Pearls are having a moment.
For evidence, look no further than the fall 2016 runways of Miu Miu, Gucci, Chanel and Dries von Noten, among others. They’ve also been seen on Kim Kardashian, Lupita N’yongo and Caitlyn Jenner. And for those statistical diehards, pearl sales peaked in 2015 seeing a 369 percent rise in the last decade, according to the Knight Frank Luxury Investment Index.
From a trend point of view, renewed interest in pearls is not surprising, as fashion continues towards a goth/Victorian look. However, from a financial standpoint, that’s a whole different story. Just as the demand for pearls is rising, so is their price—a whole other trend which industry experts predict will continue.
Leon Rbibo, president of The Pearl Source, an online retailer raking in $10 million annual sales just from pearl jewelry, identifies what is contributing to the rise in pearl prices. “The price of pearls is increasing due to two reasons. First, economic landscape and financial markets play a role in luxury goods in general, high quality pearls are included in that. That means overarching factors like political uncertainty, such as escalations in the South China Sea, and unstable economies like the fluctuating Japanese Yen and the Chinese Yuan Renminbi.”
Rbibo also points to Brexit as another example of political unrest, adding, “Brexit had a 1000% immediate effect on the pearl market. Because the currency markets were destabilized, pearl goods, along with other commodities, became more expensive literally overnight.”
The second reason for the pearl price increase is environmental changes, according to Rbibo. He points out that pearls are like crops, in that they are farmed and the ability to produce them depends on the health of the ocean and other such factors. Thus with widespread climate change, the ability to produce them has become more difficult over the last few years, resulting in pearls becoming more scarce and higher quality becoming harder to find.

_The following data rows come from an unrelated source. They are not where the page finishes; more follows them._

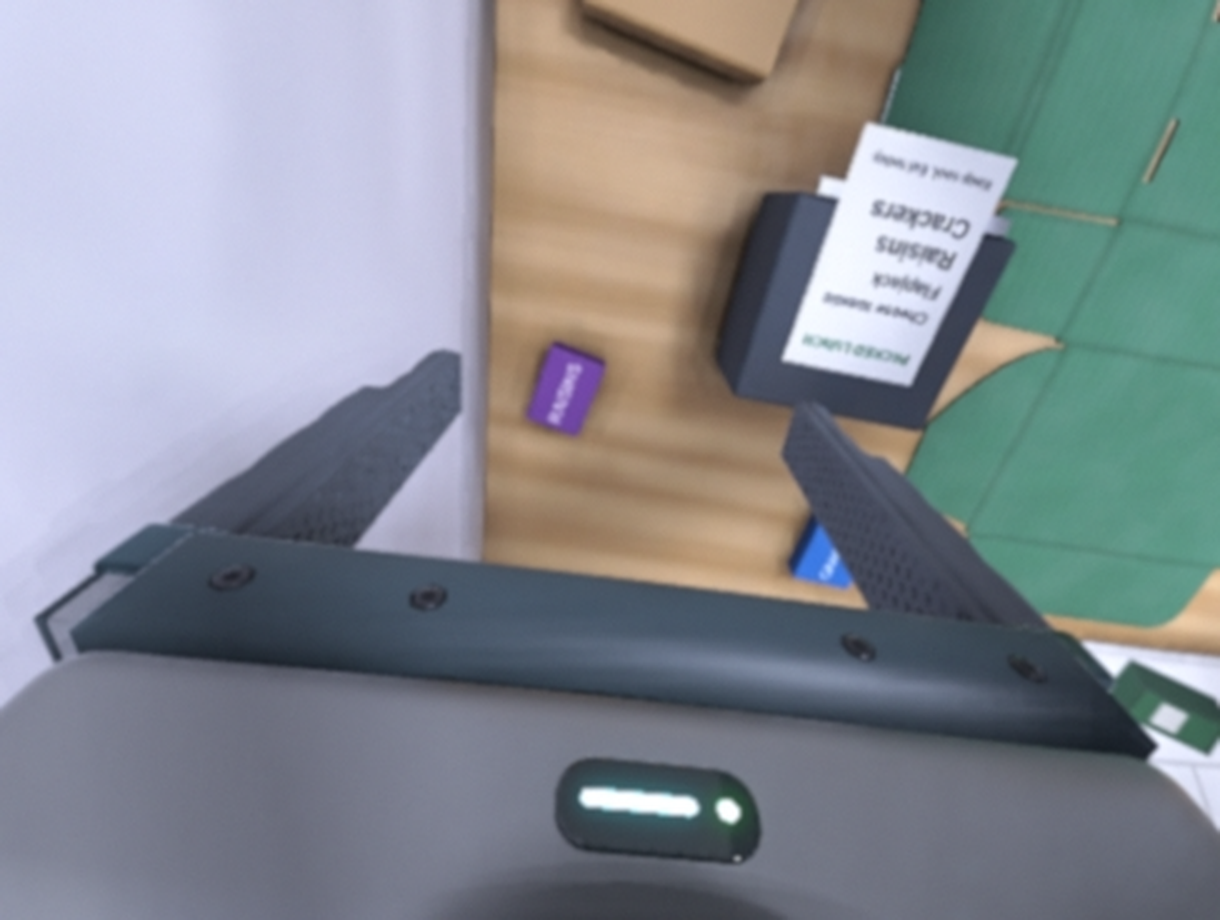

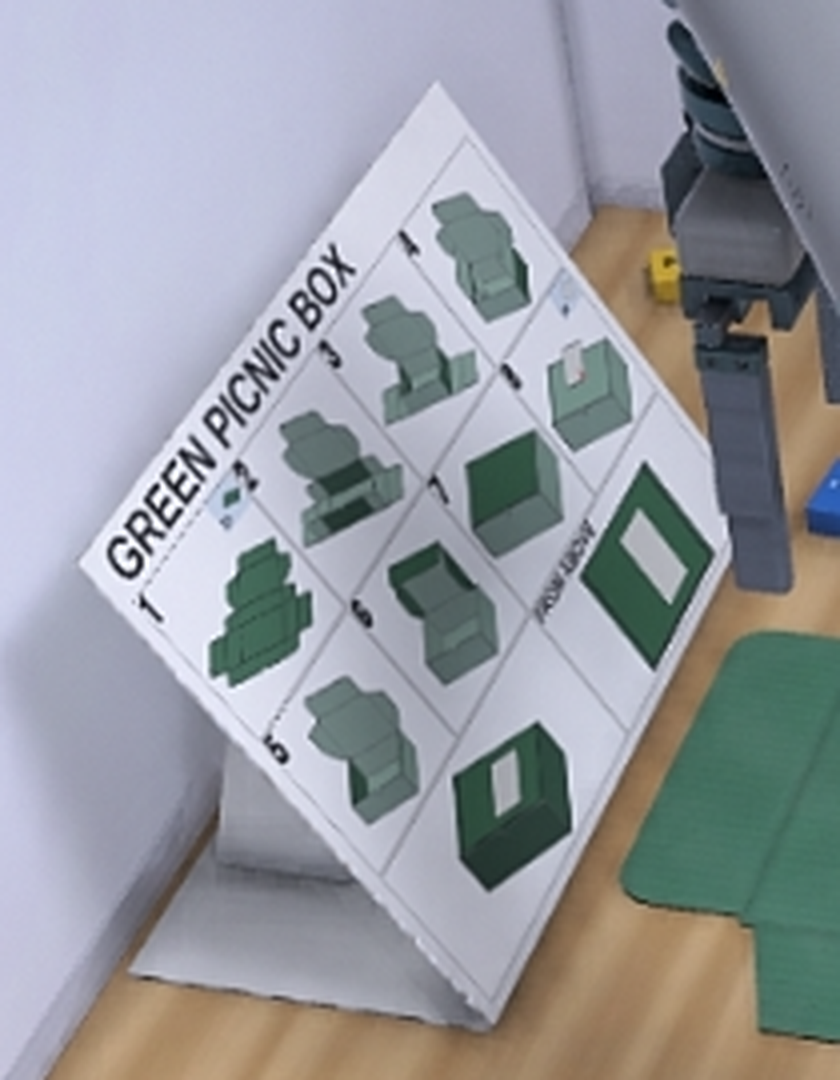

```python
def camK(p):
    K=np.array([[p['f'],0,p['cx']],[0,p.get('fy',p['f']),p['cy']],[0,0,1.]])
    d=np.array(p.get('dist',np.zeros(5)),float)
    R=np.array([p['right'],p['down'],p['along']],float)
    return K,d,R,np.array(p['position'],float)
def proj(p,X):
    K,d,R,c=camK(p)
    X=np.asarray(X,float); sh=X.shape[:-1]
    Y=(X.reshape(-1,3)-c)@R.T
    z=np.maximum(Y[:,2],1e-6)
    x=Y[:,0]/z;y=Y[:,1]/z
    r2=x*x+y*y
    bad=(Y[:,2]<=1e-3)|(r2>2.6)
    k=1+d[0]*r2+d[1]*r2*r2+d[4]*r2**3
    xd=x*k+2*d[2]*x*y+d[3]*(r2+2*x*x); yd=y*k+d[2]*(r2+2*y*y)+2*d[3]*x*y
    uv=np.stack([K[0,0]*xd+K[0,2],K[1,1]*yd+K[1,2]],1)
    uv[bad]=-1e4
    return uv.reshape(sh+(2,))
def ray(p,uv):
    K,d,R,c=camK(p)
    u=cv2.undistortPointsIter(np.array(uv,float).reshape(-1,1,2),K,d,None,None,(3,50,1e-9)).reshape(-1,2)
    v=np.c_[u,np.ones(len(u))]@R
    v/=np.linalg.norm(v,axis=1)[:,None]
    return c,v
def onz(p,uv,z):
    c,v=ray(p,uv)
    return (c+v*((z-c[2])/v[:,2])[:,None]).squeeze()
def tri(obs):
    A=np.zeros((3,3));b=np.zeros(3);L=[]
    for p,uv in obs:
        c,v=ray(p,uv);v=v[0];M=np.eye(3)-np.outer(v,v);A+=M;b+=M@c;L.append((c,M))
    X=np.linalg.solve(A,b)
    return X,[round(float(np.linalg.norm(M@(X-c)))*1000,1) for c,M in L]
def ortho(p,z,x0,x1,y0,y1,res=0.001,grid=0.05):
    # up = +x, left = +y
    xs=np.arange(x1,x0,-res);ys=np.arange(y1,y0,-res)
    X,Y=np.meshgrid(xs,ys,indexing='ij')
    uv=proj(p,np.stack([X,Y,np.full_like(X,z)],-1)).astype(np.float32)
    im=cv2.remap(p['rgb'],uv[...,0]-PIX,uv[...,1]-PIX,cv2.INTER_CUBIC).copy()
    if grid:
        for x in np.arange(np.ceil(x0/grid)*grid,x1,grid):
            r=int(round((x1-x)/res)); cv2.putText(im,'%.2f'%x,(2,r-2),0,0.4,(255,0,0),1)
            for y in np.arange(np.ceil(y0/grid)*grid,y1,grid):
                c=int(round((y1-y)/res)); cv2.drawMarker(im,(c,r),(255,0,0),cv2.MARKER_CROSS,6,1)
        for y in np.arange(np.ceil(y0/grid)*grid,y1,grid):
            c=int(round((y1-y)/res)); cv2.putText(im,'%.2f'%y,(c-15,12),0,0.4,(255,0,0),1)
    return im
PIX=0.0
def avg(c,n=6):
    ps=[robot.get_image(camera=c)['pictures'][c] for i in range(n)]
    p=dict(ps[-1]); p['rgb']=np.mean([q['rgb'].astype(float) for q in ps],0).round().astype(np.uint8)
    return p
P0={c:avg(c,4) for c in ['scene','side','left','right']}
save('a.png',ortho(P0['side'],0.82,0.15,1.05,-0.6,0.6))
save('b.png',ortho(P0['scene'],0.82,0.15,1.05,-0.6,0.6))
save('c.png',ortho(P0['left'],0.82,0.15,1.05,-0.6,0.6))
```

While The Pearl Source specializes in only higher quality pearls, Rbibo believes that two markets will emerge to meet the demands of fashion’s current pearl trend.
“I think that at the end of the day—there’s a consumer for everything and a price point for everyone,” Rbibo says. “It’s the same as there being a market for cubic zirconia and diamonds. There’s a market for imitation and another one for people who appreciate the organic, precious stones.”